Fed-up Illinois legislators head for the exit in big numbers

The Chicago Sun-Times reports:
Illinois residents aren’t the only ones throwing up their hands at the gridlock and increasingly polarized politics that have defined state government in recent years. More and more, fed-up and frustrated Illinois legislators are heading for the exits.

More than two-dozen legislators — about 15 percent of the General Assembly — have either resigned months into the current session or said they won’t seek re-election. They are Democrats and Republicans, rank-and-file moderates and those in leadership posts, including House Majority Leader Barbara Flynn Currie, who said last week that she’s ending her nearly 40-year legislative career when her term expires.

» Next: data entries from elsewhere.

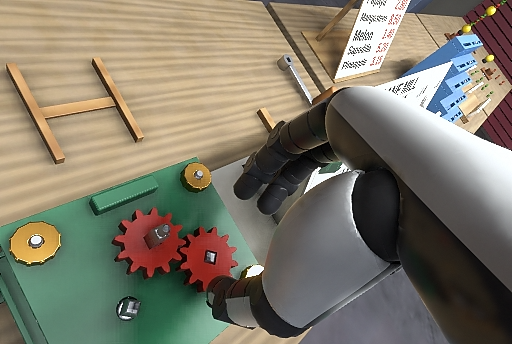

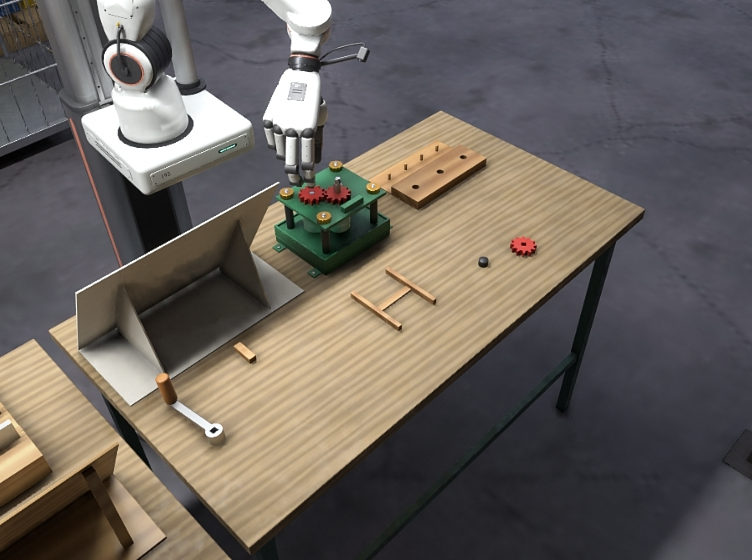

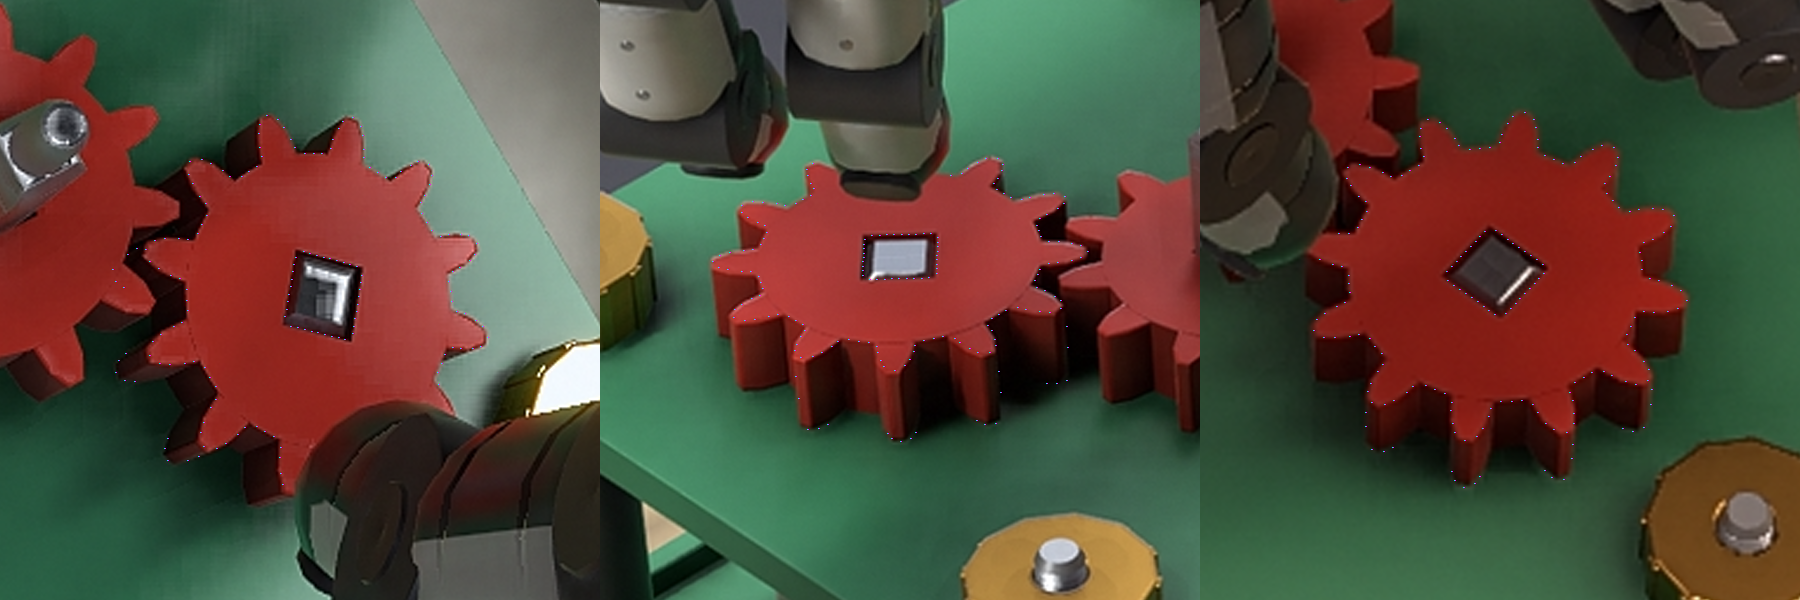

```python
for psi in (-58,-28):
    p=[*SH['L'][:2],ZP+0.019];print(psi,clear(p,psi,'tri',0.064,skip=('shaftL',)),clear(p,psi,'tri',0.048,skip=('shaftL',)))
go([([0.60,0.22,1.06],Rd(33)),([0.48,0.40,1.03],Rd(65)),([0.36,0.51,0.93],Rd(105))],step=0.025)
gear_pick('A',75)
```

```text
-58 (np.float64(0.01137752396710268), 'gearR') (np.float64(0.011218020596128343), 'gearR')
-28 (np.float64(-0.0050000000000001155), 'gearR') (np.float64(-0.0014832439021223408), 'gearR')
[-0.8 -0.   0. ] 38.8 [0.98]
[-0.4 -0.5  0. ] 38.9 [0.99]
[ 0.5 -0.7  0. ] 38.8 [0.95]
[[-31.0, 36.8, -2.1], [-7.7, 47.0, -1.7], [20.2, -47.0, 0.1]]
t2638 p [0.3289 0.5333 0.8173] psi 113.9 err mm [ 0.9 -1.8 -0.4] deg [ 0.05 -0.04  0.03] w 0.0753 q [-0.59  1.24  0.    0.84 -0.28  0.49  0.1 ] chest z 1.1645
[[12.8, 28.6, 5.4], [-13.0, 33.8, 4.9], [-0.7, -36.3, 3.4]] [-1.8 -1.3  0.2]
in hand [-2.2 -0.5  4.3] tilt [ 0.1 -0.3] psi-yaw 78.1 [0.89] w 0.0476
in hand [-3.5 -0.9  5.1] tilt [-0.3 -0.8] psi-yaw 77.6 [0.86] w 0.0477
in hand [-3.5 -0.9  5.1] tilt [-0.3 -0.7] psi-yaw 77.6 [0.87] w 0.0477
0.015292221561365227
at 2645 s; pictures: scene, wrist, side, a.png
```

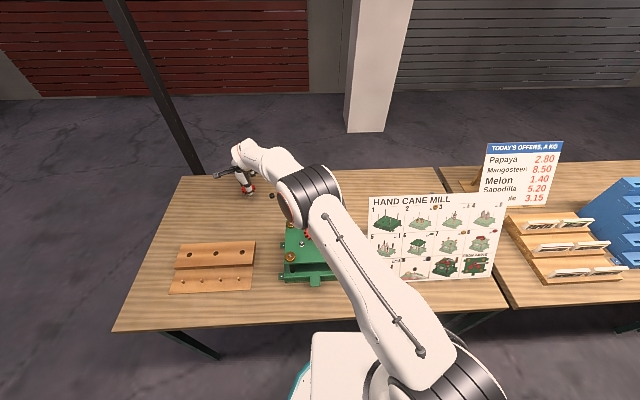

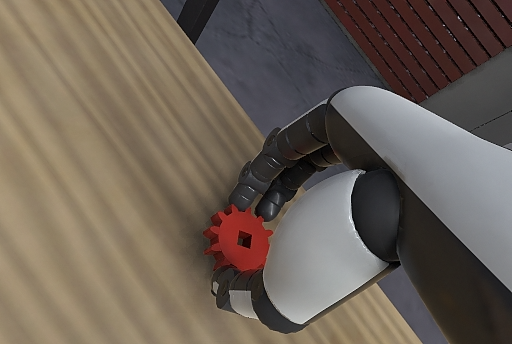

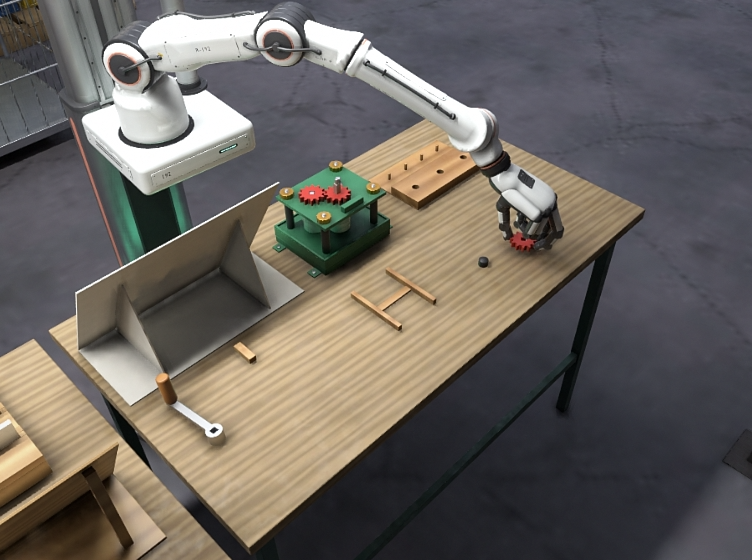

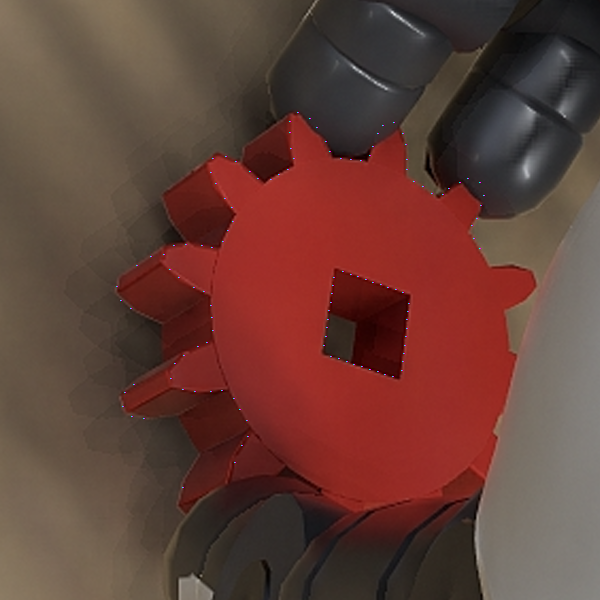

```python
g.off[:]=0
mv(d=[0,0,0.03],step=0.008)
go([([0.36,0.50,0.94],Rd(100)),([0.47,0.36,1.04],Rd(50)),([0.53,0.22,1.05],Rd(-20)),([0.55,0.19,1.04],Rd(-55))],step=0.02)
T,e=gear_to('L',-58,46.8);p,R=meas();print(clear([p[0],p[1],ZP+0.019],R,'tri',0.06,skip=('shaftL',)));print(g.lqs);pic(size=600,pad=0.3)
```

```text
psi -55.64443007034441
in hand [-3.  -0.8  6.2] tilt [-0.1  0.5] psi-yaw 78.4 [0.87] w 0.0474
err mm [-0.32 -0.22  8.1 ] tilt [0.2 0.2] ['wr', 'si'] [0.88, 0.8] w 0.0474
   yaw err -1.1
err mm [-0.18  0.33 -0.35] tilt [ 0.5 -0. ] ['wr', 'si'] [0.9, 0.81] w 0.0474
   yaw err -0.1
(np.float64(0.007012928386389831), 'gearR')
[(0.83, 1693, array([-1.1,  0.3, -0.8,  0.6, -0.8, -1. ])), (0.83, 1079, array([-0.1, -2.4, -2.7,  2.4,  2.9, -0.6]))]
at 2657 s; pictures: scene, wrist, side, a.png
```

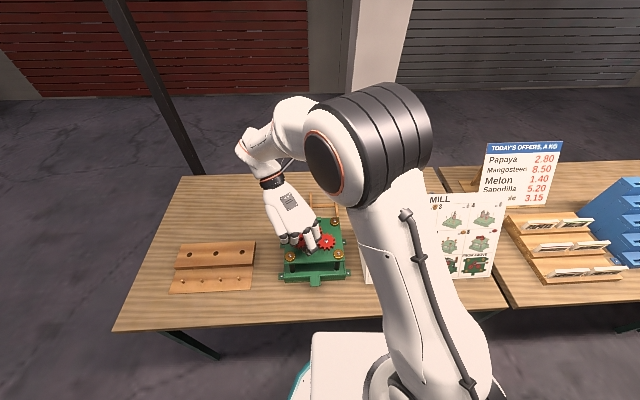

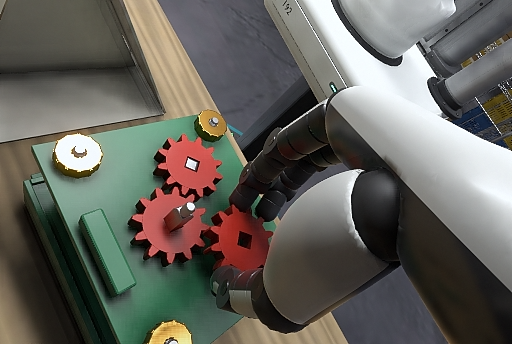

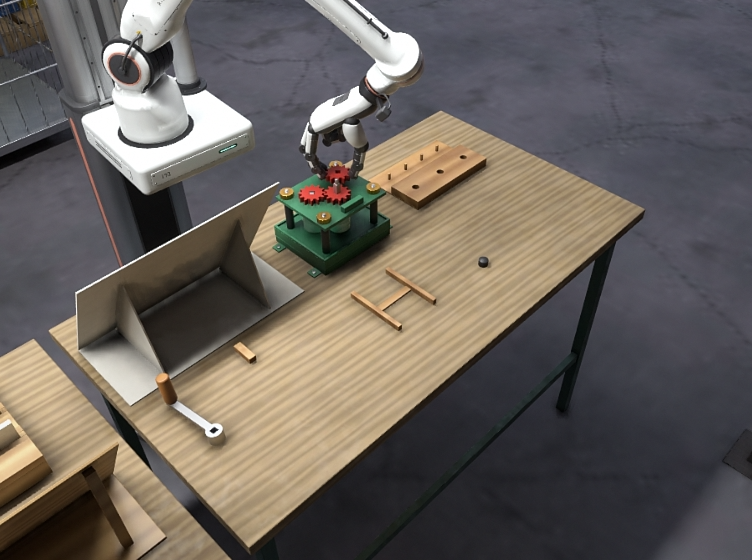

It’s an exodus that longtime Statehouse observers say is unusual not just for the high number of lawmakers leaving, but for the reasons many legislators are giving: frustration with not being able to reach compromises, the stress of the two-year budget impasse that only recently ended, year-round campaigning and a public that’s grown more hostile and vocal.

“There is a toxic environment. People seem to not be able to get along, even outside of the Capitol,” said retiring Republican state Rep. Steve Andersson. “That’s not a good environment, and that’s not an environment I want to be a part of.”
The struggles of Blue America.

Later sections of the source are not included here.